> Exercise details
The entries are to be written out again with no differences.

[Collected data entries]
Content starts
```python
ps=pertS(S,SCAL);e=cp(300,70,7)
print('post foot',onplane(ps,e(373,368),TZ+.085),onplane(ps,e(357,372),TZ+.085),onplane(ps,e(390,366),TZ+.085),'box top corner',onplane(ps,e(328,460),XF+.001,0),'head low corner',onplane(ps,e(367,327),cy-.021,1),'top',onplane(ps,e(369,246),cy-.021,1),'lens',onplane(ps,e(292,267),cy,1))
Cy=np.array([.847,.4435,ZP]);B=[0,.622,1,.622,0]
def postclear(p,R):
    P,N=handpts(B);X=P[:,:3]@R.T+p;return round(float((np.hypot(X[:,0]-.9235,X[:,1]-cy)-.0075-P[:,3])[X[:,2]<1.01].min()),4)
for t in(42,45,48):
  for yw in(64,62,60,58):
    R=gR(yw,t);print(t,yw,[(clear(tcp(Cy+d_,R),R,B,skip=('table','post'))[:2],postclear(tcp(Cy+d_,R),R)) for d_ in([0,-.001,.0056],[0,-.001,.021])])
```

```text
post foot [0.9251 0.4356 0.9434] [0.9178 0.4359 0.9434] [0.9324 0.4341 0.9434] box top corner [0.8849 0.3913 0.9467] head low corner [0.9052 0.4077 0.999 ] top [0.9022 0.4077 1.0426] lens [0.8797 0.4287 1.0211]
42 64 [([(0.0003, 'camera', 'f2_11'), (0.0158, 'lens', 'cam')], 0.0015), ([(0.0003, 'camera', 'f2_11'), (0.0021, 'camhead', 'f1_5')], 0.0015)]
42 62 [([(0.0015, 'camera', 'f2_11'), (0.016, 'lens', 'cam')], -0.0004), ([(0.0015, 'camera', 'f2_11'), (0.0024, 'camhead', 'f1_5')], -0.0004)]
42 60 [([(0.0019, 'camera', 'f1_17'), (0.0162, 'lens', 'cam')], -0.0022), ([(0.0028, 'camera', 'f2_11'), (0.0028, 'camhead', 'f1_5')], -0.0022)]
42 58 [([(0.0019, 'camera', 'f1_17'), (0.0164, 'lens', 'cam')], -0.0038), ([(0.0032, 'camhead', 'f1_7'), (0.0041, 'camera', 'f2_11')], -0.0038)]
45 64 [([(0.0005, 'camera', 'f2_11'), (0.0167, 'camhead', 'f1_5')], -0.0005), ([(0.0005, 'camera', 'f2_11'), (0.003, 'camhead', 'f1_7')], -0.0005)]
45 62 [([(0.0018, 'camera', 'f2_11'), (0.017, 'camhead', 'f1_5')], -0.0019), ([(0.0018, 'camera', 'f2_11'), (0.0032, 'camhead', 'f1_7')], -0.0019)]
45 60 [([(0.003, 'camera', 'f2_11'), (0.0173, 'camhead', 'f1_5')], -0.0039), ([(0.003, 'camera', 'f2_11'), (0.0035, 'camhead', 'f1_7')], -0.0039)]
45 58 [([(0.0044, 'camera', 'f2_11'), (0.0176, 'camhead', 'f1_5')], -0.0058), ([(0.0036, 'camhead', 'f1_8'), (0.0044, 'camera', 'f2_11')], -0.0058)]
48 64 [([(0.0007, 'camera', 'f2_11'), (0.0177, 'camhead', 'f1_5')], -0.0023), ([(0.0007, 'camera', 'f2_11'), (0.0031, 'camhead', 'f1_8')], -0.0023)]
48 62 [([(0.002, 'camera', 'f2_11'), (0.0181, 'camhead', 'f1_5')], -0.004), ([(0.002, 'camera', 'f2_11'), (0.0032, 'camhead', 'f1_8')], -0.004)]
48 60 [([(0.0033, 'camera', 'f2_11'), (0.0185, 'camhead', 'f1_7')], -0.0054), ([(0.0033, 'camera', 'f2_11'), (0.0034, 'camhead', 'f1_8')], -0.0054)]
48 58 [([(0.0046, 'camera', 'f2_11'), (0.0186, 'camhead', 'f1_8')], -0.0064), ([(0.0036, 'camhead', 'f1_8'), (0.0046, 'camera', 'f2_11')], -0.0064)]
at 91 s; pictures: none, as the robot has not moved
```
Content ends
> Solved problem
```python
ps=pertS(S,SCAL);e=cp(300,70,7)
print('post foot',onplane(ps,e(373,368),TZ+.085),onplane(ps,e(357,372),TZ+.085),onplane(ps,e(390,366),TZ+.085),'box top corner',onplane(ps,e(328,460),XF+.001,0),'head low corner',onplane(ps,e(367,327),cy-.021,1),'top',onplane(ps,e(369,246),cy-.021,1),'lens',onplane(ps,e(292,267),cy,1))
Cy=np.array([.847,.4435,ZP]);B=[0,.622,1,.622,0]
def postclear(p,R):
    P,N=handpts(B);X=P[:,:3]@R.T+p;return round(float((np.hypot(X[:,0]-.9235,X[:,1]-cy)-.0075-P[:,3])[X[:,2]<1.01].min()),4)
for t in(42,45,48):
  for yw in(64,62,60,58):
    R=gR(yw,t);print(t,yw,[(clear(tcp(Cy+d_,R),R,B,skip=('table','post'))[:2],postclear(tcp(Cy+d_,R),R)) for d_ in([0,-.001,.0056],[0,-.001,.021])])
```

```text
post foot [0.9251 0.4356 0.9434] [0.9178 0.4359 0.9434] [0.9324 0.4341 0.9434] box top corner [0.8849 0.3913 0.9467] head low corner [0.9052 0.4077 0.999 ] top [0.9022 0.4077 1.0426] lens [0.8797 0.4287 1.0211]
42 64 [([(0.0003, 'camera', 'f2_11'), (0.0158, 'lens', 'cam')], 0.0015), ([(0.0003, 'camera', 'f2_11'), (0.0021, 'camhead', 'f1_5')], 0.0015)]
42 62 [([(0.0015, 'camera', 'f2_11'), (0.016, 'lens', 'cam')], -0.0004), ([(0.0015, 'camera', 'f2_11'), (0.0024, 'camhead', 'f1_5')], -0.0004)]
42 60 [([(0.0019, 'camera', 'f1_17'), (0.0162, 'lens', 'cam')], -0.0022), ([(0.0028, 'camera', 'f2_11'), (0.0028, 'camhead', 'f1_5')], -0.0022)]
42 58 [([(0.0019, 'camera', 'f1_17'), (0.0164, 'lens', 'cam')], -0.0038), ([(0.0032, 'camhead', 'f1_7'), (0.0041, 'camera', 'f2_11')], -0.0038)]
45 64 [([(0.0005, 'camera', 'f2_11'), (0.0167, 'camhead', 'f1_5')], -0.0005), ([(0.0005, 'camera', 'f2_11'), (0.003, 'camhead', 'f1_7')], -0.0005)]
45 62 [([(0.0018, 'camera', 'f2_11'), (0.017, 'camhead', 'f1_5')], -0.0019), ([(0.0018, 'camera', 'f2_11'), (0.0032, 'camhead', 'f1_7')], -0.0019)]
45 60 [([(0.003, 'camera', 'f2_11'), (0.0173, 'camhead', 'f1_5')], -0.0039), ([(0.003, 'camera', 'f2_11'), (0.0035, 'camhead', 'f1_7')], -0.0039)]
45 58 [([(0.0044, 'camera', 'f2_11'), (0.0176, 'camhead', 'f1_5')], -0.0058), ([(0.0036, 'camhead', 'f1_8'), (0.0044, 'camera', 'f2_11')], -0.0058)]
48 64 [([(0.0007, 'camera', 'f2_11'), (0.0177, 'camhead', 'f1_5')], -0.0023), ([(0.0007, 'camera', 'f2_11'), (0.0031, 'camhead', 'f1_8')], -0.0023)]
48 62 [([(0.002, 'camera', 'f2_11'), (0.0181, 'camhead', 'f1_5')], -0.004), ([(0.002, 'camera', 'f2_11'), (0.0032, 'camhead', 'f1_8')], -0.004)]
48 60 [([(0.0033, 'camera', 'f2_11'), (0.0185, 'camhead', 'f1_7')], -0.0054), ([(0.0033, 'camera', 'f2_11'), (0.0034, 'camhead', 'f1_8')], -0.0054)]
48 58 [([(0.0046, 'camera', 'f2_11'), (0.0186, 'camhead', 'f1_8')], -0.0064), ([(0.0036, 'camhead', 'f1_8'), (0.0046, 'camera', 'f2_11')], -0.0064)]
at 91 s; pictures: none, as the robot has not moved
```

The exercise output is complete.